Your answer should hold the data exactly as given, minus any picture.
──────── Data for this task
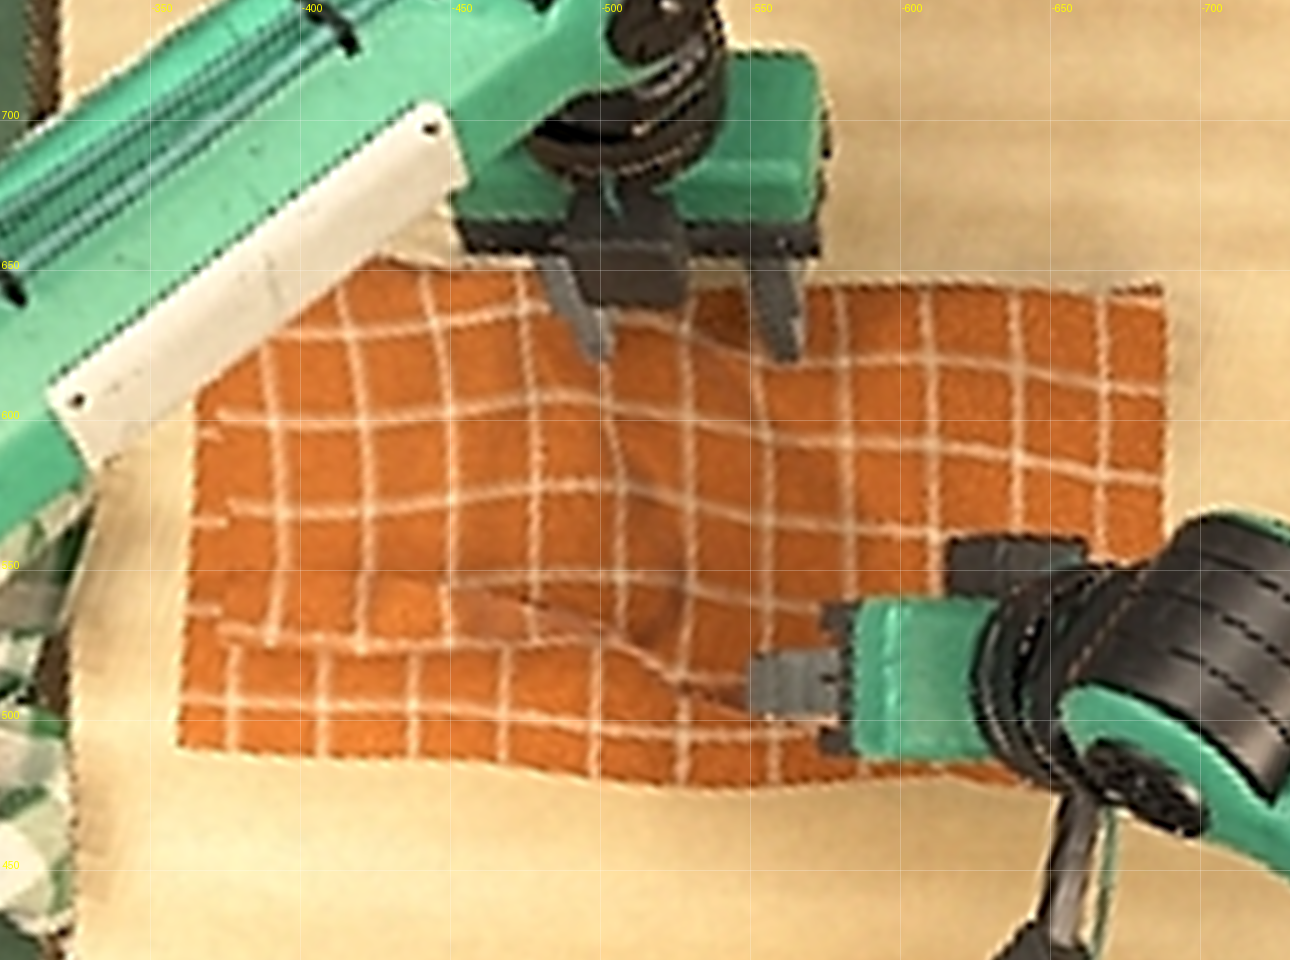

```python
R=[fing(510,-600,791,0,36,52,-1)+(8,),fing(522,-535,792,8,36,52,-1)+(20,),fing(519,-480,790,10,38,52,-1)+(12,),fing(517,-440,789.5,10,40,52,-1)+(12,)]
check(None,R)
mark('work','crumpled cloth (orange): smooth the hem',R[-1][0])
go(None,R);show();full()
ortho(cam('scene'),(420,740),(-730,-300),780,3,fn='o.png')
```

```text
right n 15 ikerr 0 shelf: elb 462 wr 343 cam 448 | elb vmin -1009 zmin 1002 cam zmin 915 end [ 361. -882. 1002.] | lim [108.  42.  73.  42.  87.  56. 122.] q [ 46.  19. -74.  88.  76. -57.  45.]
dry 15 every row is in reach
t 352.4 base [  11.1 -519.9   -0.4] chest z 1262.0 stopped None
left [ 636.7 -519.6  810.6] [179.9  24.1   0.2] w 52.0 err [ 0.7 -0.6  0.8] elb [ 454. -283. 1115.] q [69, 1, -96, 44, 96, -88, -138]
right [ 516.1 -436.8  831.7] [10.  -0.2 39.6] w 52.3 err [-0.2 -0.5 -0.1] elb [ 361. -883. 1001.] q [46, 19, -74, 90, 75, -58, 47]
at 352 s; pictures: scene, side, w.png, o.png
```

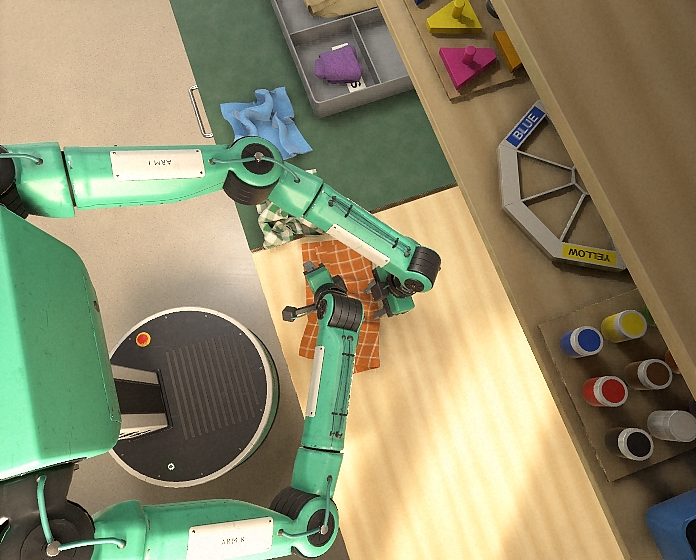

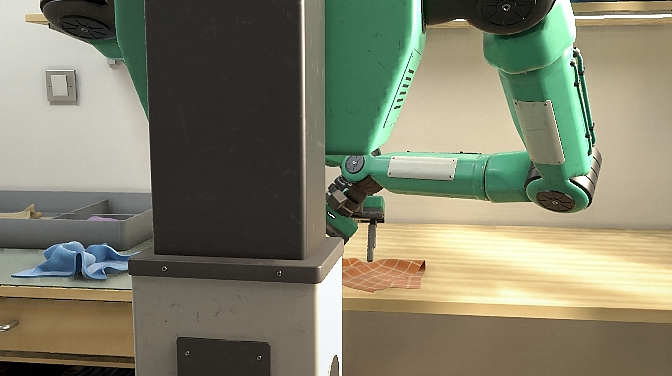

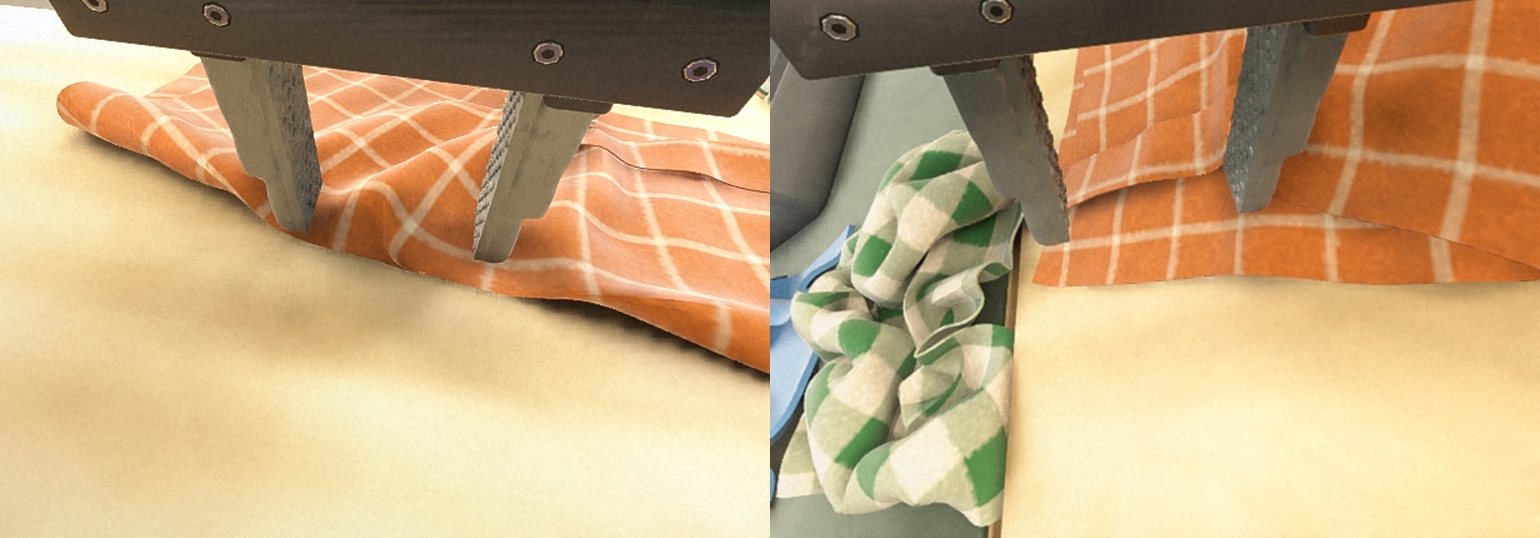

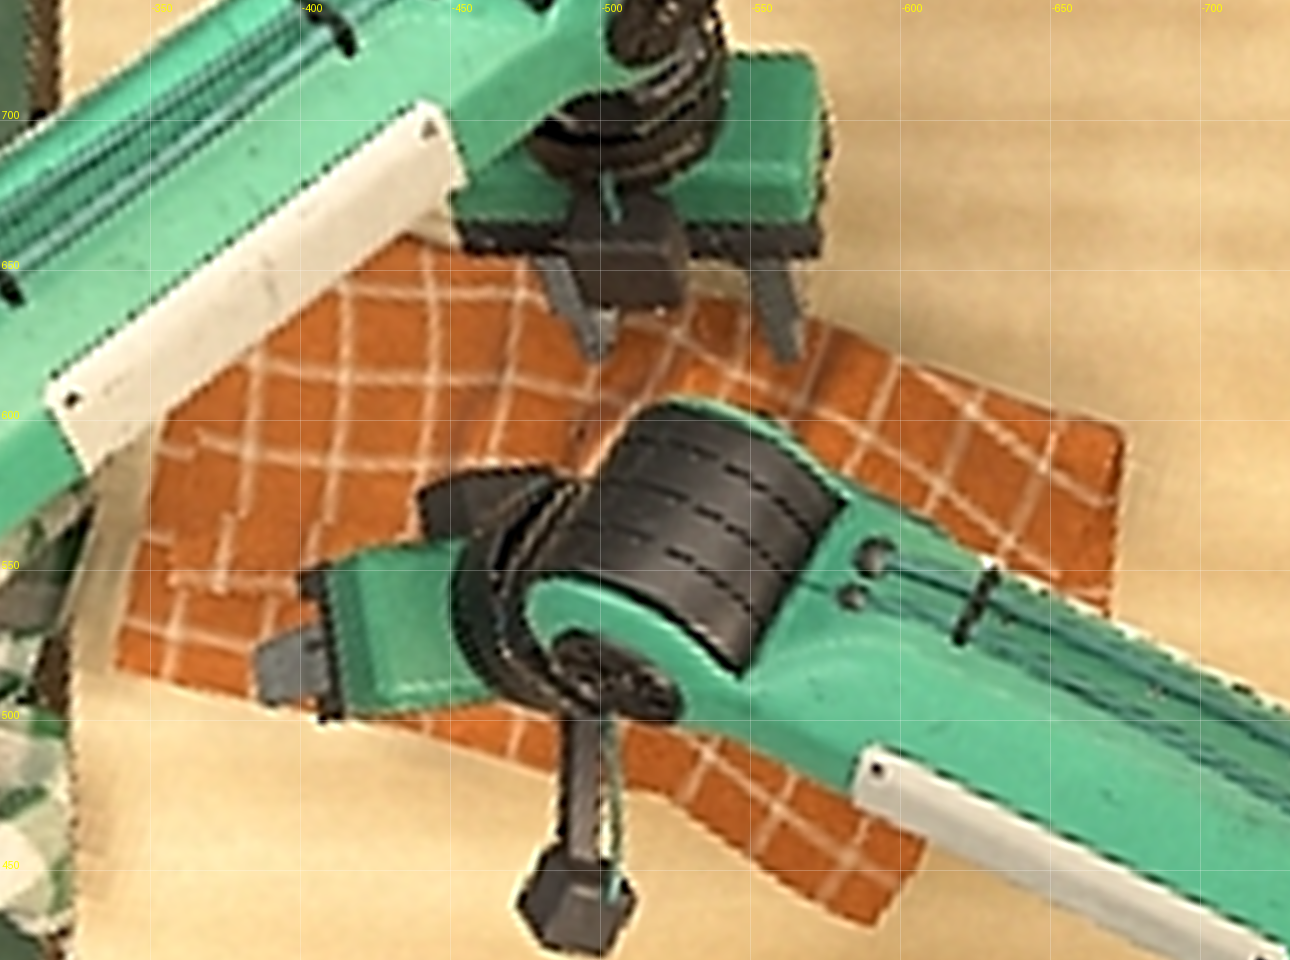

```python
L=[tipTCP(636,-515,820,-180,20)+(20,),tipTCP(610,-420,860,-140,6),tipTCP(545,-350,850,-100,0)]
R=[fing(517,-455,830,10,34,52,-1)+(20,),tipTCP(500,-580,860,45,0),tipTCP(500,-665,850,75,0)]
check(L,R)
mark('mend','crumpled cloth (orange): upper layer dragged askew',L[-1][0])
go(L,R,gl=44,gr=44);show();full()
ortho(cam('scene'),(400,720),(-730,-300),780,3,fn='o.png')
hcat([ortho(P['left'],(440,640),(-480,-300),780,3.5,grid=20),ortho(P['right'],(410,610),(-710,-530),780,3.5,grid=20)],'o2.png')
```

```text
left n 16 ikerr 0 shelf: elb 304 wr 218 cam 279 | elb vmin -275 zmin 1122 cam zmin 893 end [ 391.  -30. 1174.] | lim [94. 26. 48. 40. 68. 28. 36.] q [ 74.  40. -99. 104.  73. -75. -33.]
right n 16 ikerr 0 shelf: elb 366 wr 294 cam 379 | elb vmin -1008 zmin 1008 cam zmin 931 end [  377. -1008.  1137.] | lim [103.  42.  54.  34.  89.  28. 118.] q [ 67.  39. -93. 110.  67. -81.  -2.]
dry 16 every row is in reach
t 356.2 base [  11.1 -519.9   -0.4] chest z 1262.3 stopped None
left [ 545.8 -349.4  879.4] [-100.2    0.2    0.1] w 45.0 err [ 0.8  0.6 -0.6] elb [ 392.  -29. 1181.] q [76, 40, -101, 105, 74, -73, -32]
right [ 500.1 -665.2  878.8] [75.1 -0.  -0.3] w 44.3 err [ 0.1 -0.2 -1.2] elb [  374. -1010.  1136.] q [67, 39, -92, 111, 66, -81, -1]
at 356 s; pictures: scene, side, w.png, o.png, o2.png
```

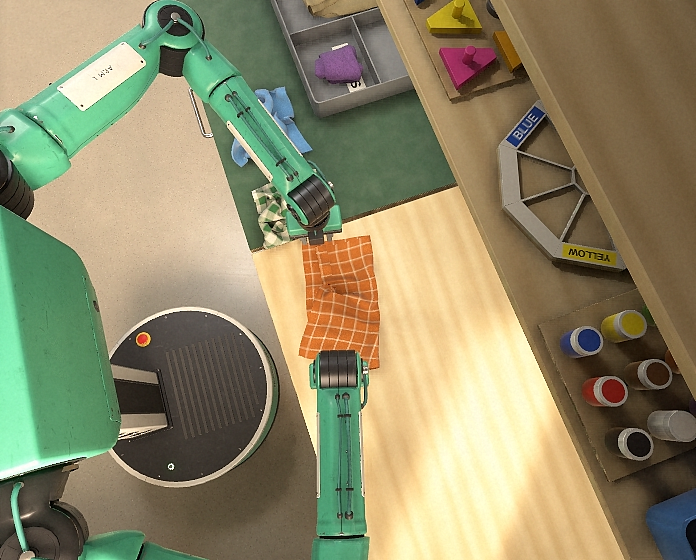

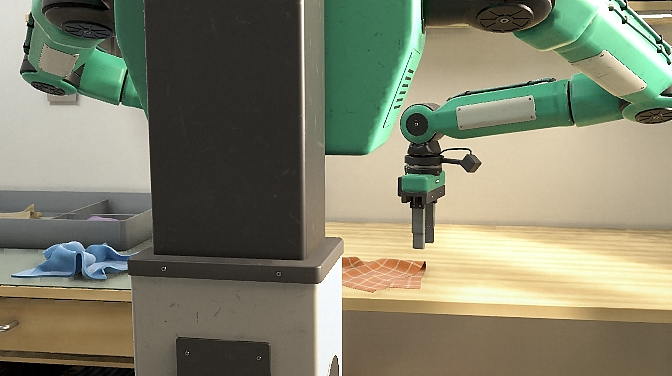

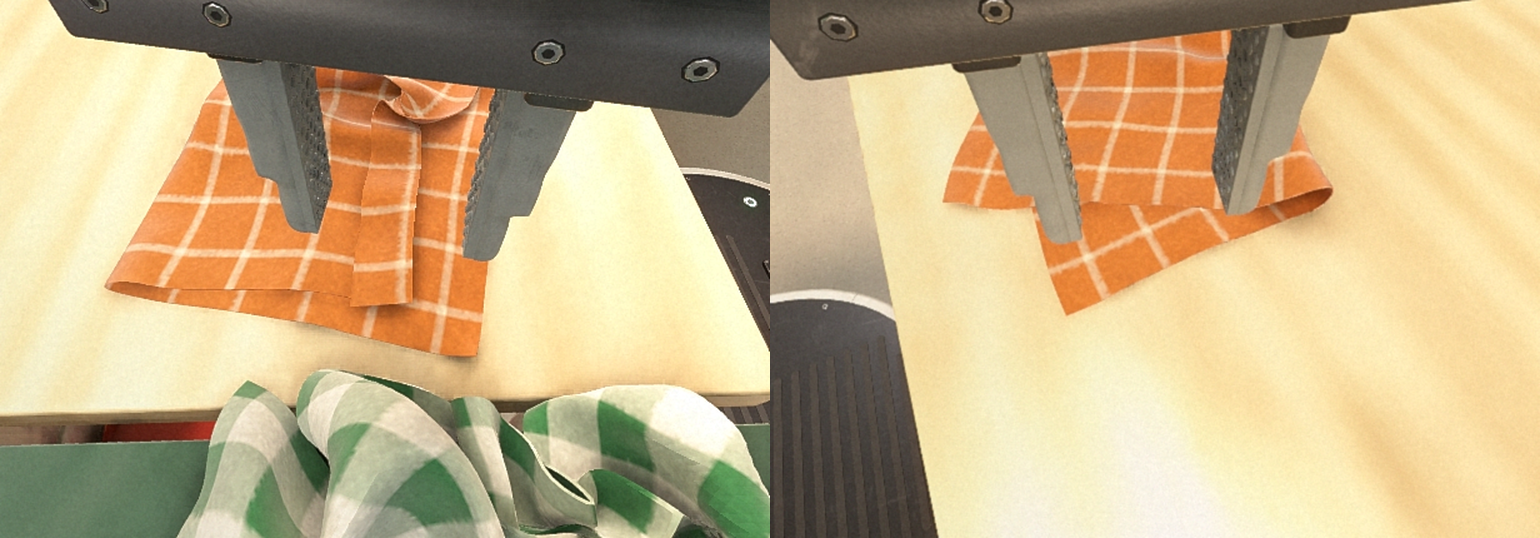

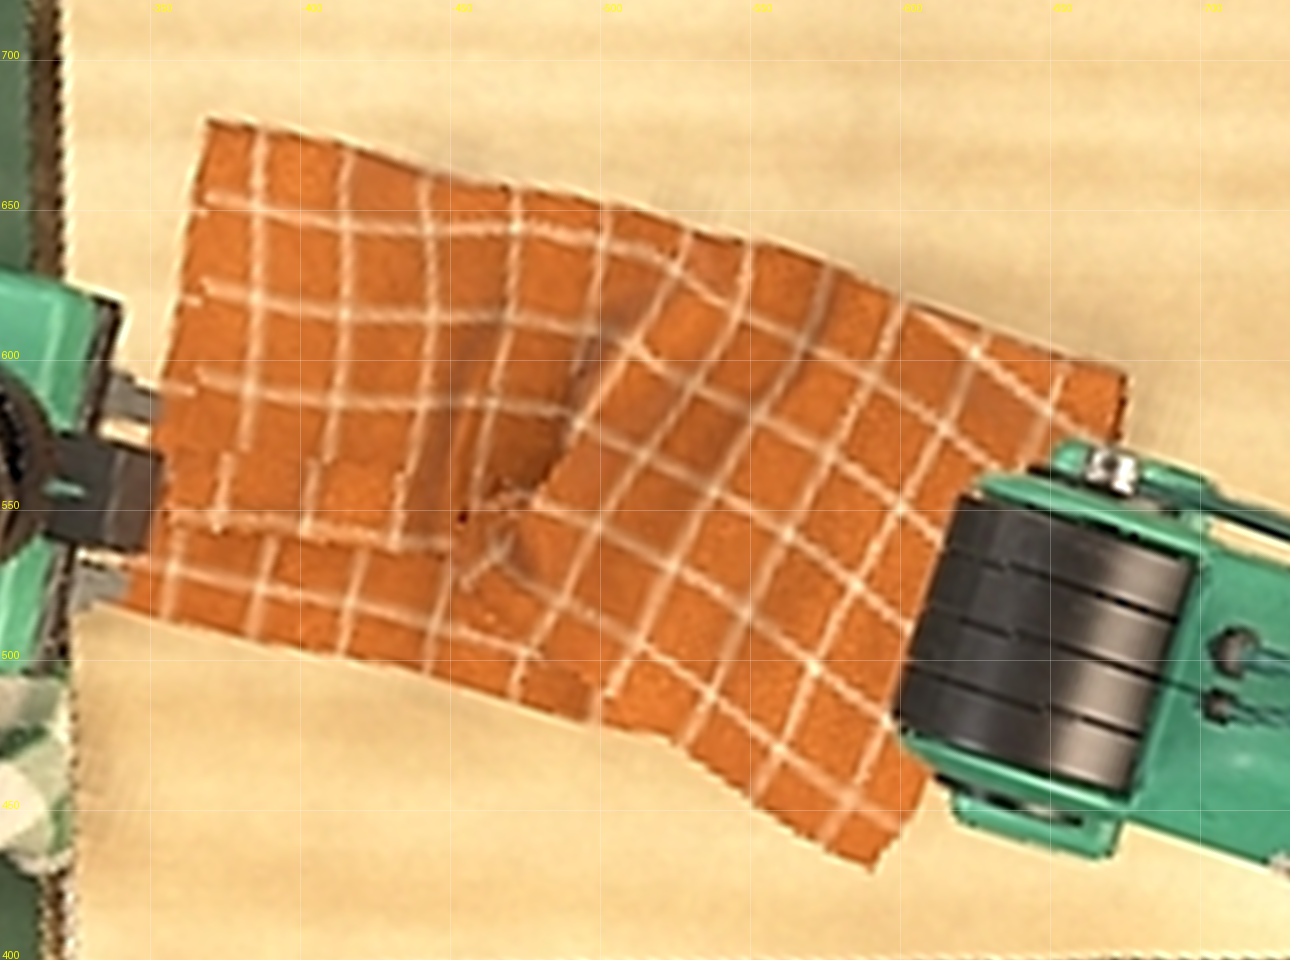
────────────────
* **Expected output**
```python
R=[fing(510,-600,791,0,36,52,-1)+(8,),fing(522,-535,792,8,36,52,-1)+(20,),fing(519,-480,790,10,38,52,-1)+(12,),fing(517,-440,789.5,10,40,52,-1)+(12,)]
check(None,R)
mark('work','crumpled cloth (orange): smooth the hem',R[-1][0])
go(None,R);show();full()
ortho(cam('scene'),(420,740),(-730,-300),780,3,fn='o.png')
```

```text
right n 15 ikerr 0 shelf: elb 462 wr 343 cam 448 | elb vmin -1009 zmin 1002 cam zmin 915 end [ 361. -882. 1002.] | lim [108.  42.  73.  42.  87.  56. 122.] q [ 46.  19. -74.  88.  76. -57.  45.]
dry 15 every row is in reach
t 352.4 base [  11.1 -519.9   -0.4] chest z 1262.0 stopped None
left [ 636.7 -519.6  810.6] [179.9  24.1   0.2] w 52.0 err [ 0.7 -0.6  0.8] elb [ 454. -283. 1115.] q [69, 1, -96, 44, 96, -88, -138]
right [ 516.1 -436.8  831.7] [10.  -0.2 39.6] w 52.3 err [-0.2 -0.5 -0.1] elb [ 361. -883. 1001.] q [46, 19, -74, 90, 75, -58, 47]
at 352 s; pictures: scene, side, w.png, o.png
```





```python
L=[tipTCP(636,-515,820,-180,20)+(20,),tipTCP(610,-420,860,-140,6),tipTCP(545,-350,850,-100,0)]
R=[fing(517,-455,830,10,34,52,-1)+(20,),tipTCP(500,-580,860,45,0),tipTCP(500,-665,850,75,0)]
check(L,R)
mark('mend','crumpled cloth (orange): upper layer dragged askew',L[-1][0])
go(L,R,gl=44,gr=44);show();full()
ortho(cam('scene'),(400,720),(-730,-300),780,3,fn='o.png')
hcat([ortho(P['left'],(440,640),(-480,-300),780,3.5,grid=20),ortho(P['right'],(410,610),(-710,-530),780,3.5,grid=20)],'o2.png')
```

```text
left n 16 ikerr 0 shelf: elb 304 wr 218 cam 279 | elb vmin -275 zmin 1122 cam zmin 893 end [ 391.  -30. 1174.] | lim [94. 26. 48. 40. 68. 28. 36.] q [ 74.  40. -99. 104.  73. -75. -33.]
right n 16 ikerr 0 shelf: elb 366 wr 294 cam 379 | elb vmin -1008 zmin 1008 cam zmin 931 end [  377. -1008.  1137.] | lim [103.  42.  54.  34.  89.  28. 118.] q [ 67.  39. -93. 110.  67. -81.  -2.]
dry 16 every row is in reach
t 356.2 base [  11.1 -519.9   -0.4] chest z 1262.3 stopped None
left [ 545.8 -349.4  879.4] [-100.2    0.2    0.1] w 45.0 err [ 0.8  0.6 -0.6] elb [ 392.  -29. 1181.] q [76, 40, -101, 105, 74, -73, -32]
right [ 500.1 -665.2  878.8] [75.1 -0.  -0.3] w 44.3 err [ 0.1 -0.2 -1.2] elb [  374. -1010.  1136.] q [67, 39, -92, 111, 66, -81, -1]
at 356 s; pictures: scene, side, w.png, o.png, o2.png
```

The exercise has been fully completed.